By Mark Hallum
Activists were celebrating a victory over developers following the announcement Sun Equity would withdraw its rezoning application for a 13-story partial affordable housing structure in Elmhurst with Target on the ground level.
Under the current zoning, Sun Equity can still build 10 stories of housing and the retail space, but would no longer be required to fulfill any inclusionary housing requirements, according to a spokesman for Councilman Francisco Moya (D-Corona).
The ULURP application, already approved by the City Planning Commission, allows the developers to build 13 stories instead of 10 on an empty lot at 40-31 82nd St., which would feature 40 percent affordable housing units and a Target center.
Democratic State Assembly candidate Catalina Cruz has long opposed the project because of the supposed danger it poses to patients at Elmhurst Hospital.

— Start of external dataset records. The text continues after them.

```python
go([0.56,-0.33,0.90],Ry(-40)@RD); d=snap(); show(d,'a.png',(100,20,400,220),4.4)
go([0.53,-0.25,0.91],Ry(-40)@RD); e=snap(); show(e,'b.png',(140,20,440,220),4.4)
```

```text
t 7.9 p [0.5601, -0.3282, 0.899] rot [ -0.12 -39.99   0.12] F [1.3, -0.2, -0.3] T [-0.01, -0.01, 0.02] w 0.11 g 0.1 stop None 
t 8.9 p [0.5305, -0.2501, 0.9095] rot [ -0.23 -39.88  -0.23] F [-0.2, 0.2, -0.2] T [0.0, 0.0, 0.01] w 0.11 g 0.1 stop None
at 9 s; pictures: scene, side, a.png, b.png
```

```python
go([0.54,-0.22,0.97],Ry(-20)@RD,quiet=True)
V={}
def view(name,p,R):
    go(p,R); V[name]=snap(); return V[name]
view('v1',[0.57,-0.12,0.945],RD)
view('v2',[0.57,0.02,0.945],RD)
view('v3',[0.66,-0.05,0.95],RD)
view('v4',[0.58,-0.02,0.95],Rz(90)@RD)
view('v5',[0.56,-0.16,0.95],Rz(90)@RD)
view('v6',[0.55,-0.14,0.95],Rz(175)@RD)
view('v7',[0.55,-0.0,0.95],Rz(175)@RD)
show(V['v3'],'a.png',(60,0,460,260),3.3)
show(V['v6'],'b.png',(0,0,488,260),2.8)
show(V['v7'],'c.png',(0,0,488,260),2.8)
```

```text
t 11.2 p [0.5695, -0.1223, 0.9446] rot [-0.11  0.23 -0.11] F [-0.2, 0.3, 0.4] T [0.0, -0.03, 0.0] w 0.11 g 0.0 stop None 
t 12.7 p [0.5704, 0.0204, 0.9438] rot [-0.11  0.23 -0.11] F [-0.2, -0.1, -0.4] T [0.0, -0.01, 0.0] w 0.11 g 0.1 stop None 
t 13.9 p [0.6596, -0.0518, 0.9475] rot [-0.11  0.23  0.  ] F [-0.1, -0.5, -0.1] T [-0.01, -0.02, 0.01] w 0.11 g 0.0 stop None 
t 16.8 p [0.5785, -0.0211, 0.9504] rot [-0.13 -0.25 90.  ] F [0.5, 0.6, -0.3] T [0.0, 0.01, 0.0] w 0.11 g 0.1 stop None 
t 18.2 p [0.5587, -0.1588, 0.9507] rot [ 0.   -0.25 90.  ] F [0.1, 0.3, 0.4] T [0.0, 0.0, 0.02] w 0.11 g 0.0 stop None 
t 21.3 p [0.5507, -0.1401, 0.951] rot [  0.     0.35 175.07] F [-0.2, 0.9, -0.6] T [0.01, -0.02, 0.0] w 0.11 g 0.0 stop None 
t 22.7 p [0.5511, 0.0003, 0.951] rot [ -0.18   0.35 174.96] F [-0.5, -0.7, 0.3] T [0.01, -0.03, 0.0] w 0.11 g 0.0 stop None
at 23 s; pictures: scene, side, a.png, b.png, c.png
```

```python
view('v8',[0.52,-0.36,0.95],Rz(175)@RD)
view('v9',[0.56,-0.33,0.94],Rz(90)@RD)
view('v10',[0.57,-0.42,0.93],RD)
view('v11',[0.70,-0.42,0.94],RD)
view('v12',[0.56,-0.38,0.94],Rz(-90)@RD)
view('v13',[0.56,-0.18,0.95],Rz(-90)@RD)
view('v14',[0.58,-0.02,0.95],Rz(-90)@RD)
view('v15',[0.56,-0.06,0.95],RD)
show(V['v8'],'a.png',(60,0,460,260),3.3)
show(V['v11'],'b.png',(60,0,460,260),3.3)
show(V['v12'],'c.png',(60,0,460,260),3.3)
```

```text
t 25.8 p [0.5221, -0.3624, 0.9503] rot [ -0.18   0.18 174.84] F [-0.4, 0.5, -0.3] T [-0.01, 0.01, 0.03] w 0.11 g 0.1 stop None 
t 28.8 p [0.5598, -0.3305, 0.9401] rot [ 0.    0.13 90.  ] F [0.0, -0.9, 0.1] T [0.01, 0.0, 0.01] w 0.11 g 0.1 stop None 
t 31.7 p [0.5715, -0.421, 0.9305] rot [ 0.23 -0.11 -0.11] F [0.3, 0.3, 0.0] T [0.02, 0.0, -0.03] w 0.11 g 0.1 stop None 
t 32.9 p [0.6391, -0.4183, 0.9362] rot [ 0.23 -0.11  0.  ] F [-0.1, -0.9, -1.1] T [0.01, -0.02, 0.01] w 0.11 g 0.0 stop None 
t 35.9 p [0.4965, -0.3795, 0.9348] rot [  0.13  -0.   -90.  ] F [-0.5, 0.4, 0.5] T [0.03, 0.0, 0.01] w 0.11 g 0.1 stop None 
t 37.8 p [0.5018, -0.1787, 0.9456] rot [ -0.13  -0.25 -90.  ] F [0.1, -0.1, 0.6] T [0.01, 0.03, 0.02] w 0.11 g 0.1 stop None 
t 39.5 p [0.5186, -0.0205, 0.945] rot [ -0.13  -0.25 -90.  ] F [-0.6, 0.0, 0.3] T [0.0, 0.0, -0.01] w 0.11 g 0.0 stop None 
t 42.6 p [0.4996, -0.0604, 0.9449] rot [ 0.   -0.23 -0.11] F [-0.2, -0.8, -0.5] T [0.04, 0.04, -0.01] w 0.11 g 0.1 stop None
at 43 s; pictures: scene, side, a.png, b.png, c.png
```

“As proposed, the new construction would have endangered the lives of the people in our community by blocking ambulances from getting to Elmhurst Hospital, jeopardized small businesses, and potentially raised the rent on tenants in the surrounding area,” Cruz said. “Our community remains in dire need of affordable housing, but it should never come at the expense of our safety. The developer now has the responsibility of engaging the community moving forward. We must ensure that the voices of our neighbors and small business owners are heard.”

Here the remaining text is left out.